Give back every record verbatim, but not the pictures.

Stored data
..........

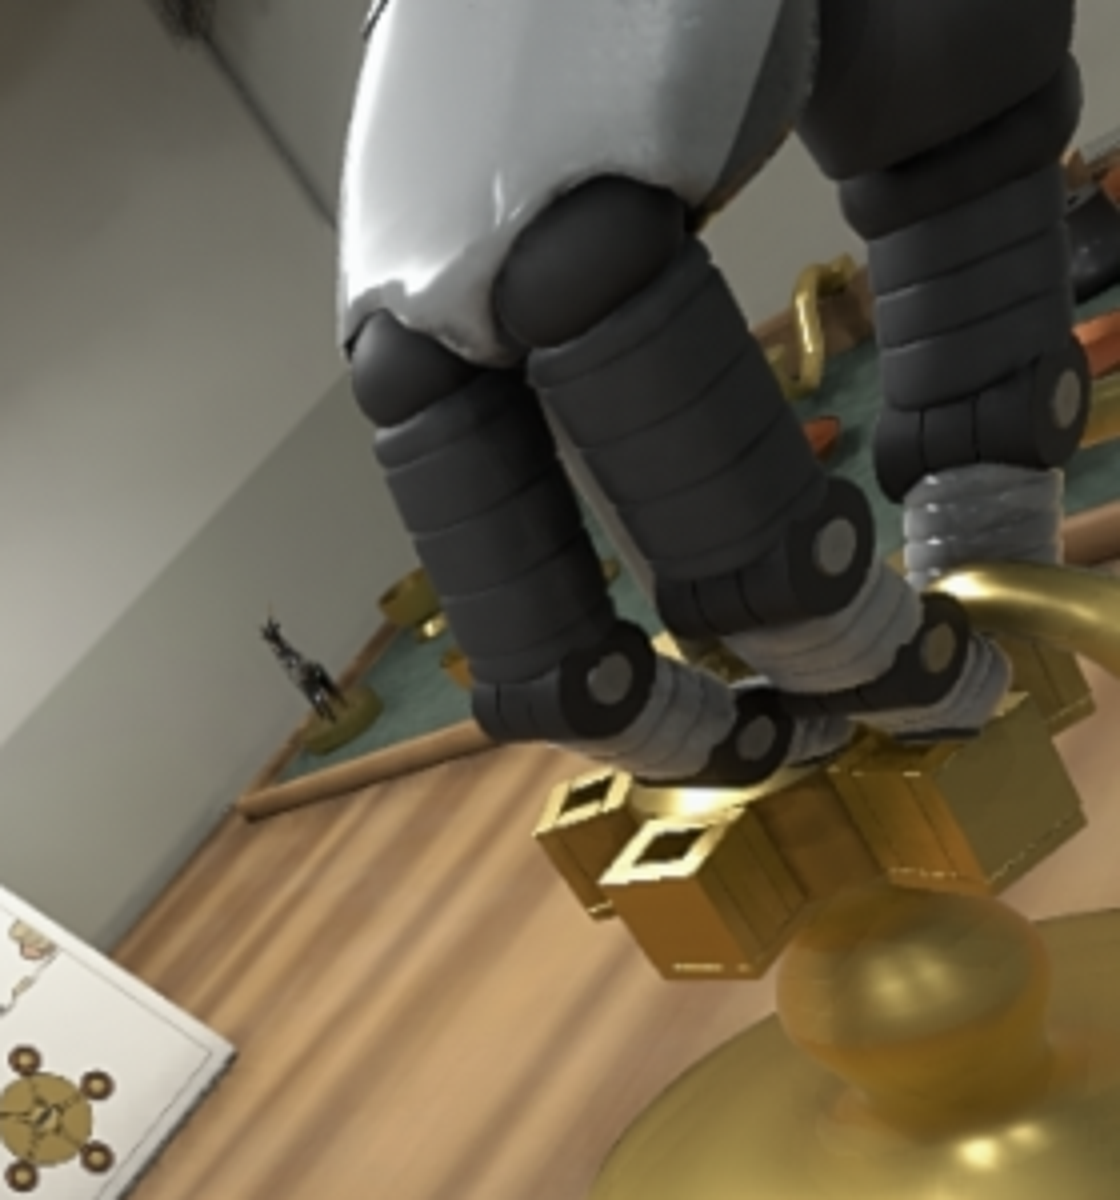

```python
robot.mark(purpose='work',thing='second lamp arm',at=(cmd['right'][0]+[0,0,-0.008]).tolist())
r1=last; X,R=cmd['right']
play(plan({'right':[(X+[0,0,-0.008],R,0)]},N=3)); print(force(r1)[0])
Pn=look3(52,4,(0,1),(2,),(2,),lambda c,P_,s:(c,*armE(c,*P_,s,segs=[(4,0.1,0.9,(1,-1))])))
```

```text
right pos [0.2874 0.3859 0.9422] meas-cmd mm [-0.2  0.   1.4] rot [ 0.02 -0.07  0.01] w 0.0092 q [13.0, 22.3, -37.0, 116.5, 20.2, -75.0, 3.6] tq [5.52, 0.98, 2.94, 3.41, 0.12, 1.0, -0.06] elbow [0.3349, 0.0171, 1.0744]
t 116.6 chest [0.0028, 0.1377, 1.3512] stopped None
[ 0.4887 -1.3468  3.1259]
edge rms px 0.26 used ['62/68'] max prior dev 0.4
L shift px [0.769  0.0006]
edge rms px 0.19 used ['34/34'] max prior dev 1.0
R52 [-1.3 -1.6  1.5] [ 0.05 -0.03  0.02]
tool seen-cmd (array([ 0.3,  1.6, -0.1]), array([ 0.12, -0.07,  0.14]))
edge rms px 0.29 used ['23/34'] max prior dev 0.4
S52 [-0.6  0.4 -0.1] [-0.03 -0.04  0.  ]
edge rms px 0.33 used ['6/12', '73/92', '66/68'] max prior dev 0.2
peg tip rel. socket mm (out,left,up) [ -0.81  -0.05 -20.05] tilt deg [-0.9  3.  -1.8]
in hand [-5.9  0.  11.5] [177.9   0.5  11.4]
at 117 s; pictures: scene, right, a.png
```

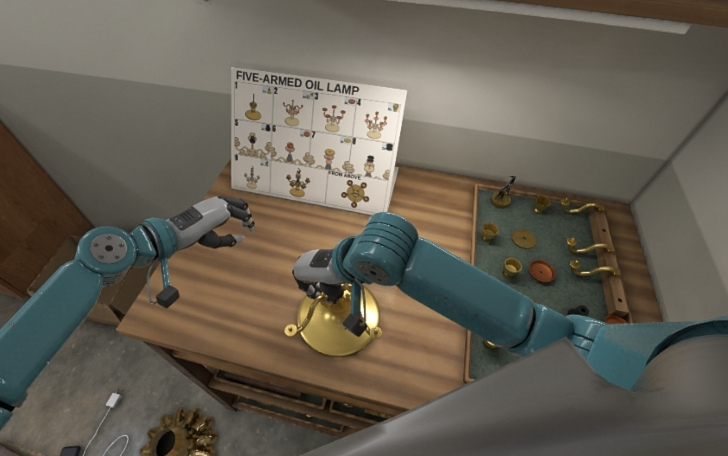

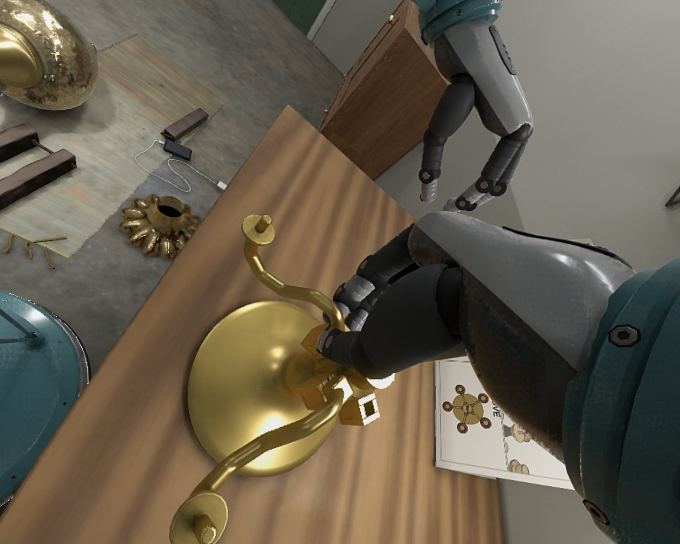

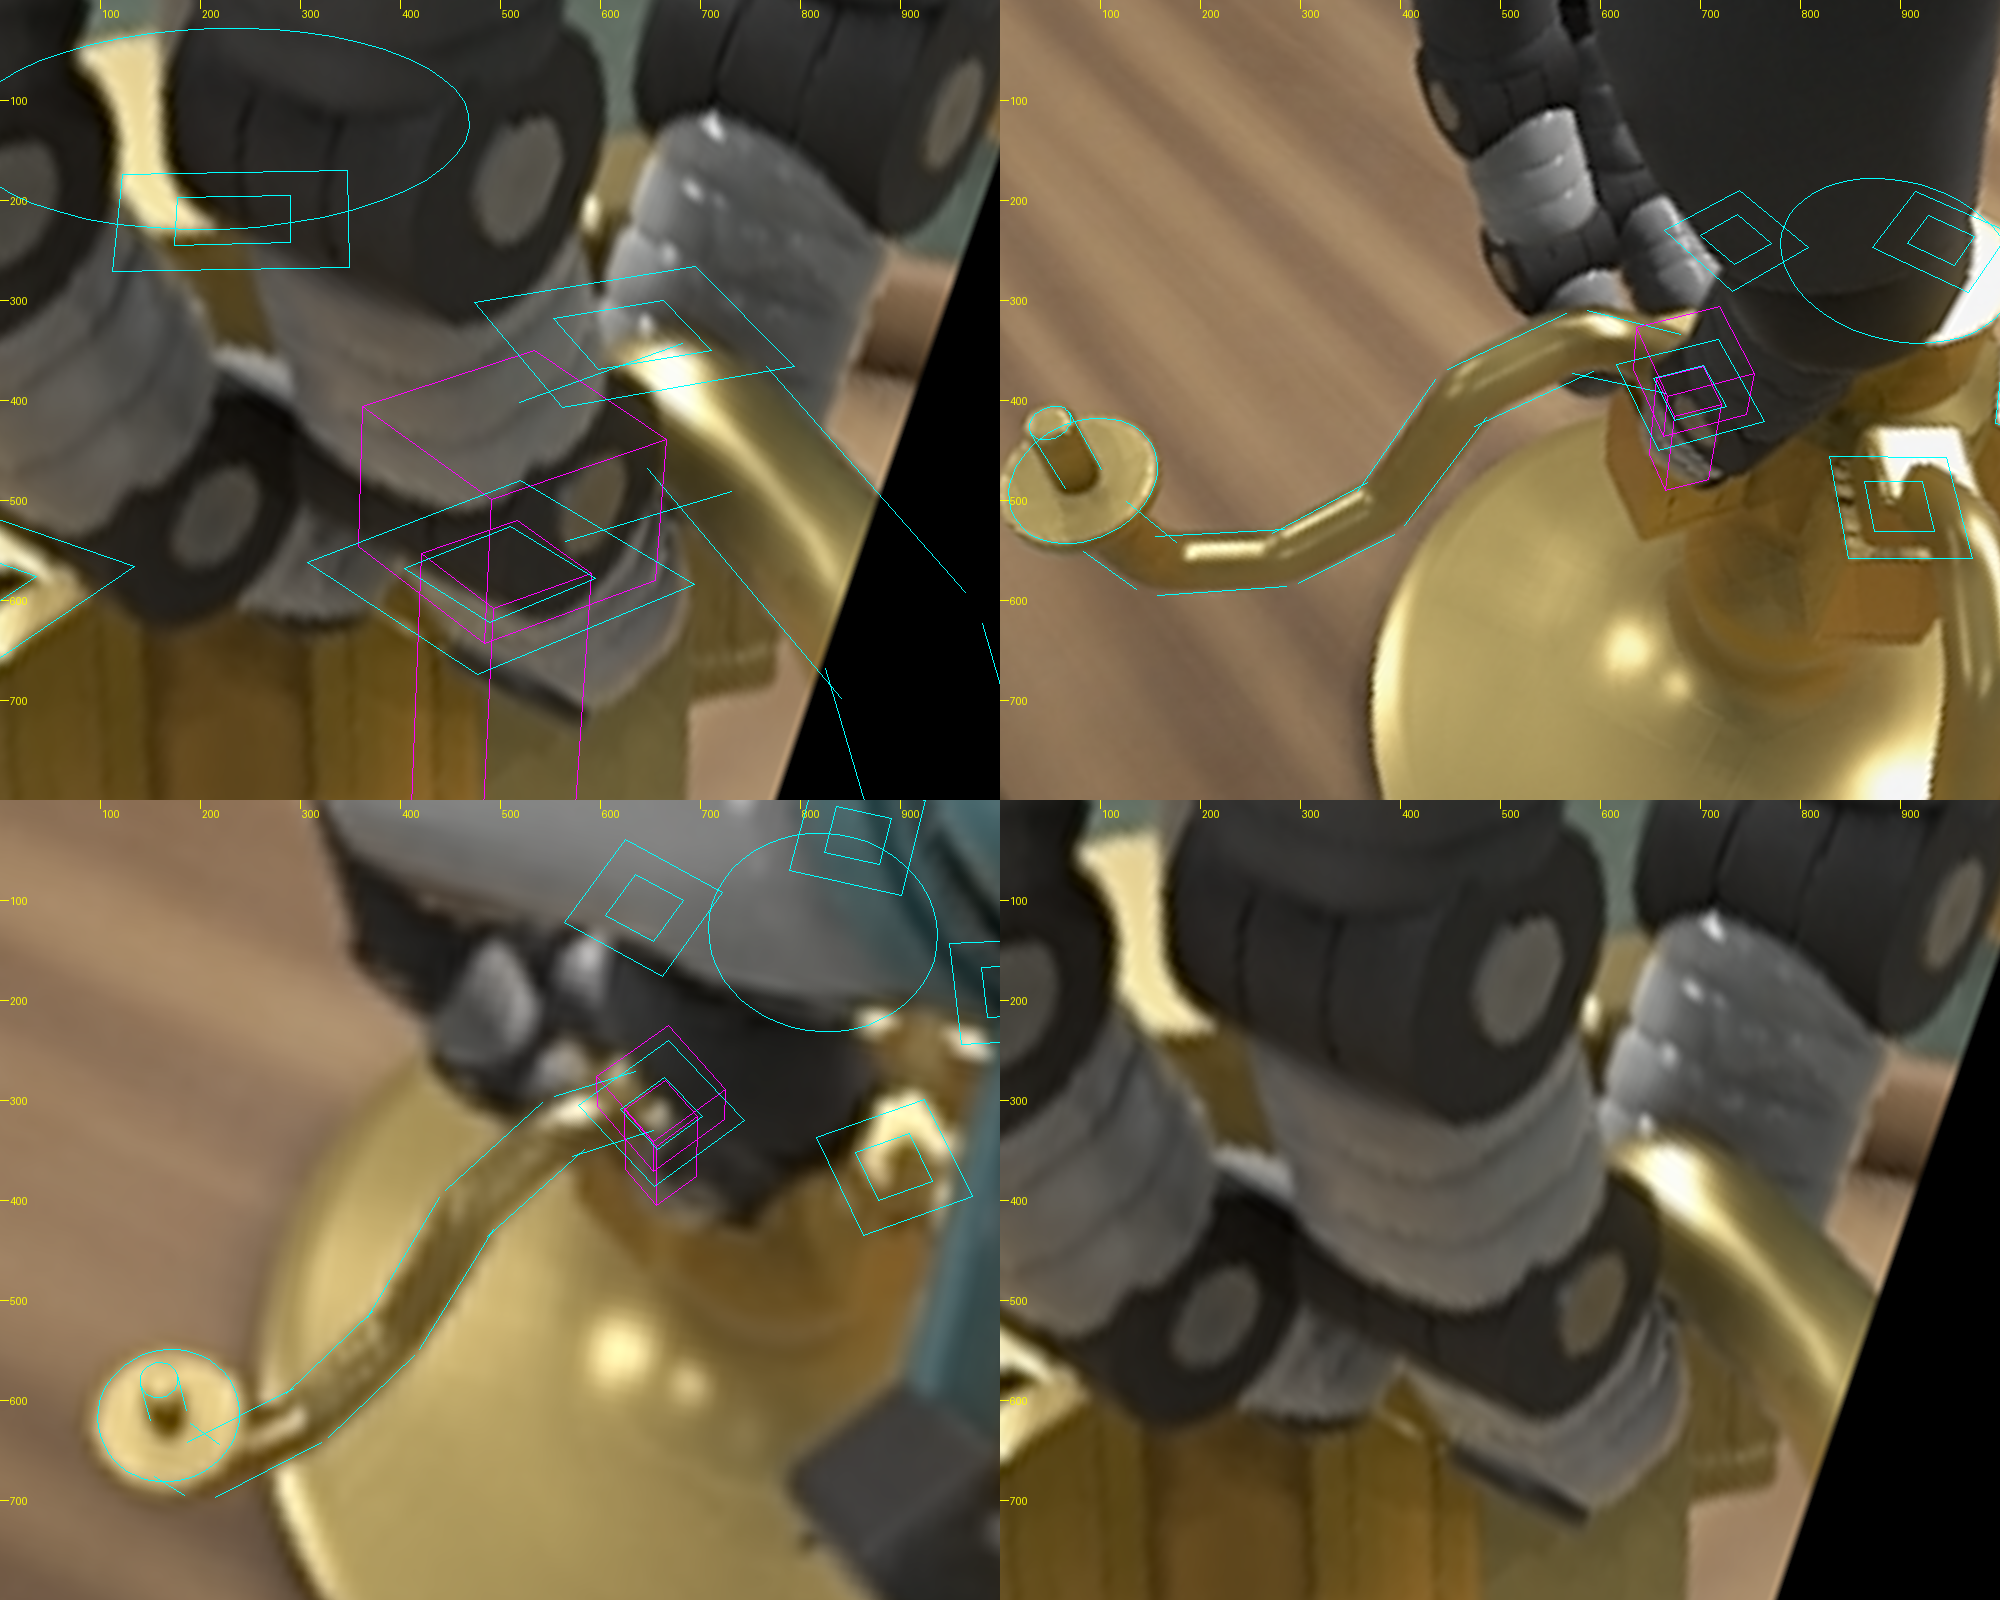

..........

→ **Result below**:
```python
robot.mark(purpose='work',thing='second lamp arm',at=(cmd['right'][0]+[0,0,-0.008]).tolist())
r1=last; X,R=cmd['right']
play(plan({'right':[(X+[0,0,-0.008],R,0)]},N=3)); print(force(r1)[0])
Pn=look3(52,4,(0,1),(2,),(2,),lambda c,P_,s:(c,*armE(c,*P_,s,segs=[(4,0.1,0.9,(1,-1))])))
```

```text
right pos [0.2874 0.3859 0.9422] meas-cmd mm [-0.2  0.   1.4] rot [ 0.02 -0.07  0.01] w 0.0092 q [13.0, 22.3, -37.0, 116.5, 20.2, -75.0, 3.6] tq [5.52, 0.98, 2.94, 3.41, 0.12, 1.0, -0.06] elbow [0.3349, 0.0171, 1.0744]
t 116.6 chest [0.0028, 0.1377, 1.3512] stopped None
[ 0.4887 -1.3468  3.1259]
edge rms px 0.26 used ['62/68'] max prior dev 0.4
L shift px [0.769  0.0006]
edge rms px 0.19 used ['34/34'] max prior dev 1.0
R52 [-1.3 -1.6  1.5] [ 0.05 -0.03  0.02]
tool seen-cmd (array([ 0.3,  1.6, -0.1]), array([ 0.12, -0.07,  0.14]))
edge rms px 0.29 used ['23/34'] max prior dev 0.4
S52 [-0.6  0.4 -0.1] [-0.03 -0.04  0.  ]
edge rms px 0.33 used ['6/12', '73/92', '66/68'] max prior dev 0.2
peg tip rel. socket mm (out,left,up) [ -0.81  -0.05 -20.05] tilt deg [-0.9  3.  -1.8]
in hand [-5.9  0.  11.5] [177.9   0.5  11.4]
at 117 s; pictures: scene, right, a.png
```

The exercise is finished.